Por Norma Aguirre Sandoval
Las remesas familiares, enviadas principalmente desde Estados Unidos por salvadoreños que han emigrado en busca de mejores oportunidades, se han convertido en uno de los pilares económicos de El Salvador. Representan más del 20% del PIB nacional y son una fuente crucial de ingresos para millones de familias. Pero, aunque en apariencia son una bendición, también están generando efectos profundos y preocupantes en la estructura productiva y social del país.
A continuación, analizamos tres consecuencias claves que han transformado la vida económica de El Salvador:
1. La dependencia económica: vivir de las remesas en lugar de trabajar
Muchos salvadoreños, especialmente en zonas rurales y semiurbanas, han optado por dejar sus empleos debido a la estabilidad económica que reciben a través de remesas.
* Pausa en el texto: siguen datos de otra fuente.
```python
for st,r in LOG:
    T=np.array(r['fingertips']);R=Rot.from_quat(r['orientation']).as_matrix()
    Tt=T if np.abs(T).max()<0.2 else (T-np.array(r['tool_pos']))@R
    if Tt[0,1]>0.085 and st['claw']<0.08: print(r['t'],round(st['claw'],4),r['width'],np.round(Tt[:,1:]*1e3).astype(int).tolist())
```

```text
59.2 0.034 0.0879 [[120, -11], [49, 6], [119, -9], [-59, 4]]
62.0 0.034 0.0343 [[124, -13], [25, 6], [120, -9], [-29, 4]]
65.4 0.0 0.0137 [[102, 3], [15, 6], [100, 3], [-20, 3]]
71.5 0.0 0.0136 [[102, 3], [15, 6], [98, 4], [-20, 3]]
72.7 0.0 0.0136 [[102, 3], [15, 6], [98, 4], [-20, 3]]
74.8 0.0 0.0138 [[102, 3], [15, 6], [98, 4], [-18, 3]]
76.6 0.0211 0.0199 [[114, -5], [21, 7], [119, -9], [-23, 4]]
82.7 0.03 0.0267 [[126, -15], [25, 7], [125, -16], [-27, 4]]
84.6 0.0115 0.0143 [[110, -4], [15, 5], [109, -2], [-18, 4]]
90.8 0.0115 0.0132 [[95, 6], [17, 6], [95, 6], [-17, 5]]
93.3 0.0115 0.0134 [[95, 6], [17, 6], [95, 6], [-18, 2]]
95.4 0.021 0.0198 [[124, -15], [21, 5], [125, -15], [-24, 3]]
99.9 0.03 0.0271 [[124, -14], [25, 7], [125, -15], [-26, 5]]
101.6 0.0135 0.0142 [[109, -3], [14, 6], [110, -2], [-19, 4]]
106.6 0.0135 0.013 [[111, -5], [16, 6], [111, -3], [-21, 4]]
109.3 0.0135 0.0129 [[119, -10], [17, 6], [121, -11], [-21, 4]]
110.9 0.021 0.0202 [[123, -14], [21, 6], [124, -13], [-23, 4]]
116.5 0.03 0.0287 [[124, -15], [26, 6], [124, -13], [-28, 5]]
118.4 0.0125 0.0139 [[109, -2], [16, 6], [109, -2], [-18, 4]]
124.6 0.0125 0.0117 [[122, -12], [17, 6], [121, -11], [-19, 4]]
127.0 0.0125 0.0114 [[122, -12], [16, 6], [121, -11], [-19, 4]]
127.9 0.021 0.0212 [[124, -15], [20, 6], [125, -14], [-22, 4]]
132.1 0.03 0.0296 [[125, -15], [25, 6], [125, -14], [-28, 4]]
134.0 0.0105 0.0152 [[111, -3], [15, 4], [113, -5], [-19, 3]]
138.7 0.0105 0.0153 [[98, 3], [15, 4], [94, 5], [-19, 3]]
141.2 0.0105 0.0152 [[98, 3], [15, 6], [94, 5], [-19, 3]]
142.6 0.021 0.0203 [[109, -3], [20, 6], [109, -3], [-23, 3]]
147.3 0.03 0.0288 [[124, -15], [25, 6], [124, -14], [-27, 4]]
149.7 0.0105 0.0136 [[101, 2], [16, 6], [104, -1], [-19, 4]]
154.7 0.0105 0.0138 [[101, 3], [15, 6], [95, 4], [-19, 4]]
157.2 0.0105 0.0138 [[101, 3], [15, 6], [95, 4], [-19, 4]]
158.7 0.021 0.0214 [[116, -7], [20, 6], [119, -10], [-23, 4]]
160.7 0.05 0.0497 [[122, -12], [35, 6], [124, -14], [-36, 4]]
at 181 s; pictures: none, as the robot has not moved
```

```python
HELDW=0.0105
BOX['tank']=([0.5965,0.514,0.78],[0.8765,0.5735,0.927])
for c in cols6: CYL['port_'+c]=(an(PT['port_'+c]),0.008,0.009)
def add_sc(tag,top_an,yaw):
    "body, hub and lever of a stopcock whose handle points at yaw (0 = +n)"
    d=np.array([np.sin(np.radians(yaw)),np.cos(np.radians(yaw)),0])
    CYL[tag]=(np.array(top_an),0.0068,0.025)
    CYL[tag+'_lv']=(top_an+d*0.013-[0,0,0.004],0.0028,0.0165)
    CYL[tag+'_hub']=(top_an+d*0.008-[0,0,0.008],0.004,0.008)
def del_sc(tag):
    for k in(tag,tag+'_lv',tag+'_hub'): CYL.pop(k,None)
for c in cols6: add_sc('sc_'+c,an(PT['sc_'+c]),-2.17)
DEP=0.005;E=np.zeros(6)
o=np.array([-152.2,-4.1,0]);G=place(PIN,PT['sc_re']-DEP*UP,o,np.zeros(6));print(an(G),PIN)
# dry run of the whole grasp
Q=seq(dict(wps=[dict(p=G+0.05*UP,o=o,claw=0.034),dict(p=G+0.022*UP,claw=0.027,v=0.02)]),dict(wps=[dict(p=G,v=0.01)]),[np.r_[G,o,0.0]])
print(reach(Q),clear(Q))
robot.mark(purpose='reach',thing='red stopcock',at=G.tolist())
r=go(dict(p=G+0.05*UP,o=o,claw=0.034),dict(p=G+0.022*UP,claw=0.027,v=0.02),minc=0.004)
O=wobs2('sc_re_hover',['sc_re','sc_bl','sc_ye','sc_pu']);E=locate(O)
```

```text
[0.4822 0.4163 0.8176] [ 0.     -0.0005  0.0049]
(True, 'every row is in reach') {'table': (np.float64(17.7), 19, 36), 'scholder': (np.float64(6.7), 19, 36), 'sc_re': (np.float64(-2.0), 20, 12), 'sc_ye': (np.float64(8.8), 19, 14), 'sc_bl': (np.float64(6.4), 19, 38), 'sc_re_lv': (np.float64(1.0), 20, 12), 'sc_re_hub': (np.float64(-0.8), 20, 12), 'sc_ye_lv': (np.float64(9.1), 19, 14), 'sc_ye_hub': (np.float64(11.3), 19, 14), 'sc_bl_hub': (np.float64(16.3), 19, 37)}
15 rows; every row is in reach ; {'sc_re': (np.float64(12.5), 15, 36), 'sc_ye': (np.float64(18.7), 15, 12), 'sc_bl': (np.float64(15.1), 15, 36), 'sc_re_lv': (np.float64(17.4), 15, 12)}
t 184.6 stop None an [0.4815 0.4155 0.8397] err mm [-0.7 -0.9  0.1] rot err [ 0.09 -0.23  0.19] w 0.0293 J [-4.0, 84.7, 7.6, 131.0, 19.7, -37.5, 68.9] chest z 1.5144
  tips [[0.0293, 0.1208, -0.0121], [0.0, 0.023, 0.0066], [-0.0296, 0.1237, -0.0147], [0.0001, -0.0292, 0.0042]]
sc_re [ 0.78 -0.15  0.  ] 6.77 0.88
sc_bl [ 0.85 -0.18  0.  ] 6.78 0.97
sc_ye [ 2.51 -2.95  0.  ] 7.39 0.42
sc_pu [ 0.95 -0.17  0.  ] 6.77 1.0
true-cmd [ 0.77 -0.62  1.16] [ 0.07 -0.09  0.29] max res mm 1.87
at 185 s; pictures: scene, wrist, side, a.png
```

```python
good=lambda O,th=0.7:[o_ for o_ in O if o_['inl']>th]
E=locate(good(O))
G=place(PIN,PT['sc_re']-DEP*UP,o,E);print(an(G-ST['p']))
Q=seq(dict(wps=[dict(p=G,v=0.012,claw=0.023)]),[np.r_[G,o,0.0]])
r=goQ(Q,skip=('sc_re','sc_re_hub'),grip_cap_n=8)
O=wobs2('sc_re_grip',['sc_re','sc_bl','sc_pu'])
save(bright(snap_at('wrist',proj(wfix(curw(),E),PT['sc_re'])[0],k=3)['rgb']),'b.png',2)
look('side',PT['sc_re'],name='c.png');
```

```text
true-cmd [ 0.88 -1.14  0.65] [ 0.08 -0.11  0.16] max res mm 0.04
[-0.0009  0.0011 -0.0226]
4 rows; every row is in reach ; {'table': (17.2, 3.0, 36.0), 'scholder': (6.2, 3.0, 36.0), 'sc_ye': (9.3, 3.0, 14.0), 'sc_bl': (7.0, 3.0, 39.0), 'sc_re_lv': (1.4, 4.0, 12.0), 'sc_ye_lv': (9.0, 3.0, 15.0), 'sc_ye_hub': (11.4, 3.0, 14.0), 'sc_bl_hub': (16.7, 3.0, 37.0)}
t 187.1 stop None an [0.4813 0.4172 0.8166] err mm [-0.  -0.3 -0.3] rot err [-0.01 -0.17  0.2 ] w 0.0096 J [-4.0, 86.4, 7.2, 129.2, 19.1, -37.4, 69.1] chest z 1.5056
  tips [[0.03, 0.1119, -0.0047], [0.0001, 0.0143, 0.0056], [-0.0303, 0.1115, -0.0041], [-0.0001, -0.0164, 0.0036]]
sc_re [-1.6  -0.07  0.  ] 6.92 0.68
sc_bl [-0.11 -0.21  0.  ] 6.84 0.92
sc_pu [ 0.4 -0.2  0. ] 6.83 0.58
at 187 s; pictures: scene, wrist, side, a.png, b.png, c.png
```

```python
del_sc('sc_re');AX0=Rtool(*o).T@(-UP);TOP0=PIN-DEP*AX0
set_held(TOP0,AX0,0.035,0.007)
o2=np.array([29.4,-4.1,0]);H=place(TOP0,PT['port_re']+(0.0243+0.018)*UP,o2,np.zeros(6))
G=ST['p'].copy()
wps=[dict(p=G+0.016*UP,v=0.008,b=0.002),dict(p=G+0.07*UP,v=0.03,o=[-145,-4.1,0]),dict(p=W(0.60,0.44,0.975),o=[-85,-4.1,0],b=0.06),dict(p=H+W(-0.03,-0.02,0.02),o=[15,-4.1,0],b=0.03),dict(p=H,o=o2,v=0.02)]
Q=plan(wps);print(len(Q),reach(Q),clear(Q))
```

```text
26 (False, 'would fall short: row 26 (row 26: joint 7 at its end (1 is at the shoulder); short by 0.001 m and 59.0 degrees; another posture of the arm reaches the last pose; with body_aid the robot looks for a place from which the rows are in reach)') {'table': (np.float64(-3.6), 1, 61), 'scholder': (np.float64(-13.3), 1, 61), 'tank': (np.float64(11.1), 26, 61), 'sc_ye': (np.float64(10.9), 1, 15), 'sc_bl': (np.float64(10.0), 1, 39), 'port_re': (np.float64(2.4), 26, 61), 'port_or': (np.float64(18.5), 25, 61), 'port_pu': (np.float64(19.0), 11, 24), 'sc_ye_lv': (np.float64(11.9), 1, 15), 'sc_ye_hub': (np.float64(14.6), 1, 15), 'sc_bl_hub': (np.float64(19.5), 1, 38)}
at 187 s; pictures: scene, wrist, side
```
Este ingreso constante, aunque no siempre abundante, permite a las familias cubrir sus necesidades básicas sin necesidad de emplearse formalmente. Como resultado, se observa un declive en la cultura del trabajo, especialmente entre generaciones jóvenes que crecen sin ver en el trabajo local una fuente viable de ingresos.
Esto ha generado una peligrosa mentalidad de dependencia, donde el esfuerzo productivo se reemplaza por el consumo pasivo. Las consecuencias a largo plazo incluyen estancamiento en el desarrollo local y una mayor vulnerabilidad ante cualquier crisis que afecte el flujo de remesas, como cambios en políticas migratorias o crisis económicas en Estados Unidos.
2. La escasez de mano de obra: una economía que no encuentra trabajadores
La emigración masiva hacia Estados Unidos —legal e ilegal— ha vaciado al país de una parte significativa de su fuerza laboral. Este fenómeno afecta a casi todos los sectores: agricultura, construcción, comercio, e incluso áreas profesionales como la salud y educación. Los empresarios enfrentan cada vez más dificultades para contratar personal dispuesto a trabajar bajo las condiciones actuales del mercado nacional.
En muchos rubros, la oferta laboral no logra cubrir la demanda existente, lo cual frena proyectos, encarece los servicios y debilita la competitividad del país. Paradójicamente, mientras los salvadoreños buscan empleo fuera, dentro del país escasea la mano de obra dispuesta y capacitada para trabajar.
3. La caída de la producción nacional: del campo al consumo dependiente
Uno de los efectos más graves de esta migración y falta de mano de obra es la pérdida progresiva de nuestras capacidades productivas, especialmente en el sector agrícola. La tierra ya no se cultiva como antes. Miles de manzanas que antes producían maíz, frijol, café o caña están ahora abandonadas, o convertidas en lotificaciones.
Sin producción agrícola ni ganadera fuerte, El Salvador se ha convertido en un país consumidor, altamente dependiente de las importaciones. Esto lo vuelve vulnerable ante cualquier cambio en los precios internacionales, en el transporte global o en la disponibilidad de productos. La industria nacional, debilitada por décadas de políticas que favorecen al importador por encima del productor local, no logra ofrecer una alternativa sólida.
En lugar de promover la autosuficiencia, las políticas gubernamentales —por acción u omisión— han desincentivado el emprendimiento local. El resultado es una economía frágil, dependiente del exterior, y con pocas herramientas propias para generar desarrollo sostenible.
Conclusión: una encrucijada histórica
Las remesas son, sin duda, un salvavidas económico para muchas familias salvadoreñas. Pero esa ayuda externa está teniendo un alto costo: estamos dejando de producir, de trabajar, de crear. Si no se promueven políticas activas que fortalezcan el empleo, la producción nacional y el emprendimiento, El Salvador corre el riesgo de transformarse en una economía de consumo importado, sin base productiva ni capacidad de sostenerse por sí misma.
Es hora de abrir un debate serio sobre el uso estratégico de las remesas, la reactivación de nuestra agricultura e industria, y el futuro de nuestra economía.